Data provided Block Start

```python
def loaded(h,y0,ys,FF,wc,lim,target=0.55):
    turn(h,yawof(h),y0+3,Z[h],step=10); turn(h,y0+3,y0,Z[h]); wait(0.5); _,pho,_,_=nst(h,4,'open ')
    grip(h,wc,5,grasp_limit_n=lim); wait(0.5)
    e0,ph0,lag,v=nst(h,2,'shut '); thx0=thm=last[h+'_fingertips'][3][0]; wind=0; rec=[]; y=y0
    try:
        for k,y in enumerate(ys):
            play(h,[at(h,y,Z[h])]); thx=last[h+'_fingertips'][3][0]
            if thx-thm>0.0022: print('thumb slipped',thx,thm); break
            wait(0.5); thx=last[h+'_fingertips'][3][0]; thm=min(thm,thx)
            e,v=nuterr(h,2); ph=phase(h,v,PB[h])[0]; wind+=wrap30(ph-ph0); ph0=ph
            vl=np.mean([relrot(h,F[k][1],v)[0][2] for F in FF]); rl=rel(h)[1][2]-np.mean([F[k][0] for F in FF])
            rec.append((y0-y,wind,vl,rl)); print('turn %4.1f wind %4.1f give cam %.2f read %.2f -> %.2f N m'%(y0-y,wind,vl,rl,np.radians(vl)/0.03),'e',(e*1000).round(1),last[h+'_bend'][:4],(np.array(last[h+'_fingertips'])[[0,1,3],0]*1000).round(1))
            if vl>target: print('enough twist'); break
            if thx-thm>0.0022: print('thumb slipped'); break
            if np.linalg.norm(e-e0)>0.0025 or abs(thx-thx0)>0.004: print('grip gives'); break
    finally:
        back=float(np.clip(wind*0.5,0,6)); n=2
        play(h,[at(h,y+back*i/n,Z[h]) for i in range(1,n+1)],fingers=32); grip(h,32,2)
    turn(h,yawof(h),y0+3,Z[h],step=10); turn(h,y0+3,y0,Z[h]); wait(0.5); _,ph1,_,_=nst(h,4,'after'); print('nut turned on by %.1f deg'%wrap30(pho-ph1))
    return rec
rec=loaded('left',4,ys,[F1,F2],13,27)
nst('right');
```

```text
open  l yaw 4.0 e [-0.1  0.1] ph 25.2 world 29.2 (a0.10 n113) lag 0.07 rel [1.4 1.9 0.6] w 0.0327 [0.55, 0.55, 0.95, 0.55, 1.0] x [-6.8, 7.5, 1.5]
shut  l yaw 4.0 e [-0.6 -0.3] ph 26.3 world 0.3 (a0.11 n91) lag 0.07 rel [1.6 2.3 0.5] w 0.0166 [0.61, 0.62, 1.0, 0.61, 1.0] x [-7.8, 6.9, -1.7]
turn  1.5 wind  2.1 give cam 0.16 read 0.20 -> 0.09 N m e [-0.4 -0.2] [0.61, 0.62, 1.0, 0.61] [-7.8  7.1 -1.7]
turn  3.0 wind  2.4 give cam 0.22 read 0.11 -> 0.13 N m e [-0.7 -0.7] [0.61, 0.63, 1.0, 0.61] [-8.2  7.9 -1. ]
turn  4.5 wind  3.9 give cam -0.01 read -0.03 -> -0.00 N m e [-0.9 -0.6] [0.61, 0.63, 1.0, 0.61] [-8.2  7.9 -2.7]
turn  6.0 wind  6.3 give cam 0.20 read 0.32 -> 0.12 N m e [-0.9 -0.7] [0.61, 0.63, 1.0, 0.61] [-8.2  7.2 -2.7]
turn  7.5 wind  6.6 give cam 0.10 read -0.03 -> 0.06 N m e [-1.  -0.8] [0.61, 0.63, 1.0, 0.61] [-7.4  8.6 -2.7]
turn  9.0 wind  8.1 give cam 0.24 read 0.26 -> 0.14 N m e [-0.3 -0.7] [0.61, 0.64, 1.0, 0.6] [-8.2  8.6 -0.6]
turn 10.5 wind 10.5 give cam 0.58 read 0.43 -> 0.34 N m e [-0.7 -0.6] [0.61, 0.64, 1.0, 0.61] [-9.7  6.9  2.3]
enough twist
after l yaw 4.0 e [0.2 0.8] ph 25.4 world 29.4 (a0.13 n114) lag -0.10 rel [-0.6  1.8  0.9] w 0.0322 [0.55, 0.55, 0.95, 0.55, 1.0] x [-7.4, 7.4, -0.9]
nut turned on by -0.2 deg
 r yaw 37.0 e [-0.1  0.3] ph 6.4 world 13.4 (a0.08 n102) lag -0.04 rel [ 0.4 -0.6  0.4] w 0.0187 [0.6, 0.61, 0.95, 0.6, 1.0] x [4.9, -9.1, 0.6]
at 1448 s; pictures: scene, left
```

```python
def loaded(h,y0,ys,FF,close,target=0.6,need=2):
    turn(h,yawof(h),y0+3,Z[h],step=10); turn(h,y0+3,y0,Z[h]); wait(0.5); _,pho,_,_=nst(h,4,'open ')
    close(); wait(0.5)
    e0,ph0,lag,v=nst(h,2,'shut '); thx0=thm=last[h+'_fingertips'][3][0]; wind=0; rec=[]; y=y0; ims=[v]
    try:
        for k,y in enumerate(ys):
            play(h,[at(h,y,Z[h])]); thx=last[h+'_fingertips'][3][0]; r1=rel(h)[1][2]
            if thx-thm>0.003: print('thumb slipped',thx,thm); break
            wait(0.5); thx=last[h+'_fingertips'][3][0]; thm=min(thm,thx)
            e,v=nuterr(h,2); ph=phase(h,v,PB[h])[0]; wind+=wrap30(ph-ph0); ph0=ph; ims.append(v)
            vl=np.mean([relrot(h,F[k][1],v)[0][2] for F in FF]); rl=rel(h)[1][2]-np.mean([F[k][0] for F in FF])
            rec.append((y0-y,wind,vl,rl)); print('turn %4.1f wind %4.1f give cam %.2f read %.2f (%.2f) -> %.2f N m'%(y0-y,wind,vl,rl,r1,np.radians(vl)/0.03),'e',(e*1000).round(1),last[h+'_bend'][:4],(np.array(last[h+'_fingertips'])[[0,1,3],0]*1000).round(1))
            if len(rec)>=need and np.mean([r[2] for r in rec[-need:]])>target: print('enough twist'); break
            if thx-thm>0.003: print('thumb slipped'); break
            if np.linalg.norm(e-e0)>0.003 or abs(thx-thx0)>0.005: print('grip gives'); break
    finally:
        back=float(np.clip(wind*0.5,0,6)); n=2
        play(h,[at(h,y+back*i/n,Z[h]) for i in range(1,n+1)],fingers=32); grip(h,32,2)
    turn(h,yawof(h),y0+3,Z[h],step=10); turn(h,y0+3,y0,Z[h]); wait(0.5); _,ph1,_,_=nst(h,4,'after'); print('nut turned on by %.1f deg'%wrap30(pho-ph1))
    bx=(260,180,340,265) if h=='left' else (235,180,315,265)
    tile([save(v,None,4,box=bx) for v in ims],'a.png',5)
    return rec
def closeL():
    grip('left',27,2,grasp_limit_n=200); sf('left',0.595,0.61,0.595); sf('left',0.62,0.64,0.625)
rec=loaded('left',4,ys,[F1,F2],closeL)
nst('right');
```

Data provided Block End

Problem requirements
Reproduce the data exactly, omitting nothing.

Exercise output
```python
def loaded(h,y0,ys,FF,wc,lim,target=0.55):
    turn(h,yawof(h),y0+3,Z[h],step=10); turn(h,y0+3,y0,Z[h]); wait(0.5); _,pho,_,_=nst(h,4,'open ')
    grip(h,wc,5,grasp_limit_n=lim); wait(0.5)
    e0,ph0,lag,v=nst(h,2,'shut '); thx0=thm=last[h+'_fingertips'][3][0]; wind=0; rec=[]; y=y0
    try:
        for k,y in enumerate(ys):
            play(h,[at(h,y,Z[h])]); thx=last[h+'_fingertips'][3][0]
            if thx-thm>0.0022: print('thumb slipped',thx,thm); break
            wait(0.5); thx=last[h+'_fingertips'][3][0]; thm=min(thm,thx)
            e,v=nuterr(h,2); ph=phase(h,v,PB[h])[0]; wind+=wrap30(ph-ph0); ph0=ph
            vl=np.mean([relrot(h,F[k][1],v)[0][2] for F in FF]); rl=rel(h)[1][2]-np.mean([F[k][0] for F in FF])
            rec.append((y0-y,wind,vl,rl)); print('turn %4.1f wind %4.1f give cam %.2f read %.2f -> %.2f N m'%(y0-y,wind,vl,rl,np.radians(vl)/0.03),'e',(e*1000).round(1),last[h+'_bend'][:4],(np.array(last[h+'_fingertips'])[[0,1,3],0]*1000).round(1))
            if vl>target: print('enough twist'); break
            if thx-thm>0.0022: print('thumb slipped'); break
            if np.linalg.norm(e-e0)>0.0025 or abs(thx-thx0)>0.004: print('grip gives'); break
    finally:
        back=float(np.clip(wind*0.5,0,6)); n=2
        play(h,[at(h,y+back*i/n,Z[h]) for i in range(1,n+1)],fingers=32); grip(h,32,2)
    turn(h,yawof(h),y0+3,Z[h],step=10); turn(h,y0+3,y0,Z[h]); wait(0.5); _,ph1,_,_=nst(h,4,'after'); print('nut turned on by %.1f deg'%wrap30(pho-ph1))
    return rec
rec=loaded('left',4,ys,[F1,F2],13,27)
nst('right');
```

```text
open  l yaw 4.0 e [-0.1  0.1] ph 25.2 world 29.2 (a0.10 n113) lag 0.07 rel [1.4 1.9 0.6] w 0.0327 [0.55, 0.55, 0.95, 0.55, 1.0] x [-6.8, 7.5, 1.5]
shut  l yaw 4.0 e [-0.6 -0.3] ph 26.3 world 0.3 (a0.11 n91) lag 0.07 rel [1.6 2.3 0.5] w 0.0166 [0.61, 0.62, 1.0, 0.61, 1.0] x [-7.8, 6.9, -1.7]
turn  1.5 wind  2.1 give cam 0.16 read 0.20 -> 0.09 N m e [-0.4 -0.2] [0.61, 0.62, 1.0, 0.61] [-7.8  7.1 -1.7]
turn  3.0 wind  2.4 give cam 0.22 read 0.11 -> 0.13 N m e [-0.7 -0.7] [0.61, 0.63, 1.0, 0.61] [-8.2  7.9 -1. ]
turn  4.5 wind  3.9 give cam -0.01 read -0.03 -> -0.00 N m e [-0.9 -0.6] [0.61, 0.63, 1.0, 0.61] [-8.2  7.9 -2.7]
turn  6.0 wind  6.3 give cam 0.20 read 0.32 -> 0.12 N m e [-0.9 -0.7] [0.61, 0.63, 1.0, 0.61] [-8.2  7.2 -2.7]
turn  7.5 wind  6.6 give cam 0.10 read -0.03 -> 0.06 N m e [-1.  -0.8] [0.61, 0.63, 1.0, 0.61] [-7.4  8.6 -2.7]
turn  9.0 wind  8.1 give cam 0.24 read 0.26 -> 0.14 N m e [-0.3 -0.7] [0.61, 0.64, 1.0, 0.6] [-8.2  8.6 -0.6]
turn 10.5 wind 10.5 give cam 0.58 read 0.43 -> 0.34 N m e [-0.7 -0.6] [0.61, 0.64, 1.0, 0.61] [-9.7  6.9  2.3]
enough twist
after l yaw 4.0 e [0.2 0.8] ph 25.4 world 29.4 (a0.13 n114) lag -0.10 rel [-0.6  1.8  0.9] w 0.0322 [0.55, 0.55, 0.95, 0.55, 1.0] x [-7.4, 7.4, -0.9]
nut turned on by -0.2 deg
 r yaw 37.0 e [-0.1  0.3] ph 6.4 world 13.4 (a0.08 n102) lag -0.04 rel [ 0.4 -0.6  0.4] w 0.0187 [0.6, 0.61, 0.95, 0.6, 1.0] x [4.9, -9.1, 0.6]
at 1448 s; pictures: scene, left
```

```python
def loaded(h,y0,ys,FF,close,target=0.6,need=2):
    turn(h,yawof(h),y0+3,Z[h],step=10); turn(h,y0+3,y0,Z[h]); wait(0.5); _,pho,_,_=nst(h,4,'open ')
    close(); wait(0.5)
    e0,ph0,lag,v=nst(h,2,'shut '); thx0=thm=last[h+'_fingertips'][3][0]; wind=0; rec=[]; y=y0; ims=[v]
    try:
        for k,y in enumerate(ys):
            play(h,[at(h,y,Z[h])]); thx=last[h+'_fingertips'][3][0]; r1=rel(h)[1][2]
            if thx-thm>0.003: print('thumb slipped',thx,thm); break
            wait(0.5); thx=last[h+'_fingertips'][3][0]; thm=min(thm,thx)
            e,v=nuterr(h,2); ph=phase(h,v,PB[h])[0]; wind+=wrap30(ph-ph0); ph0=ph; ims.append(v)
            vl=np.mean([relrot(h,F[k][1],v)[0][2] for F in FF]); rl=rel(h)[1][2]-np.mean([F[k][0] for F in FF])
            rec.append((y0-y,wind,vl,rl)); print('turn %4.1f wind %4.1f give cam %.2f read %.2f (%.2f) -> %.2f N m'%(y0-y,wind,vl,rl,r1,np.radians(vl)/0.03),'e',(e*1000).round(1),last[h+'_bend'][:4],(np.array(last[h+'_fingertips'])[[0,1,3],0]*1000).round(1))
            if len(rec)>=need and np.mean([r[2] for r in rec[-need:]])>target: print('enough twist'); break
            if thx-thm>0.003: print('thumb slipped'); break
            if np.linalg.norm(e-e0)>0.003 or abs(thx-thx0)>0.005: print('grip gives'); break
    finally:
        back=float(np.clip(wind*0.5,0,6)); n=2
        play(h,[at(h,y+back*i/n,Z[h]) for i in range(1,n+1)],fingers=32); grip(h,32,2)
    turn(h,yawof(h),y0+3,Z[h],step=10); turn(h,y0+3,y0,Z[h]); wait(0.5); _,ph1,_,_=nst(h,4,'after'); print('nut turned on by %.1f deg'%wrap30(pho-ph1))
    bx=(260,180,340,265) if h=='left' else (235,180,315,265)
    tile([save(v,None,4,box=bx) for v in ims],'a.png',5)
    return rec
def closeL():
    grip('left',27,2,grasp_limit_n=200); sf('left',0.595,0.61,0.595); sf('left',0.62,0.64,0.625)
rec=loaded('left',4,ys,[F1,F2],closeL)
nst('right');
```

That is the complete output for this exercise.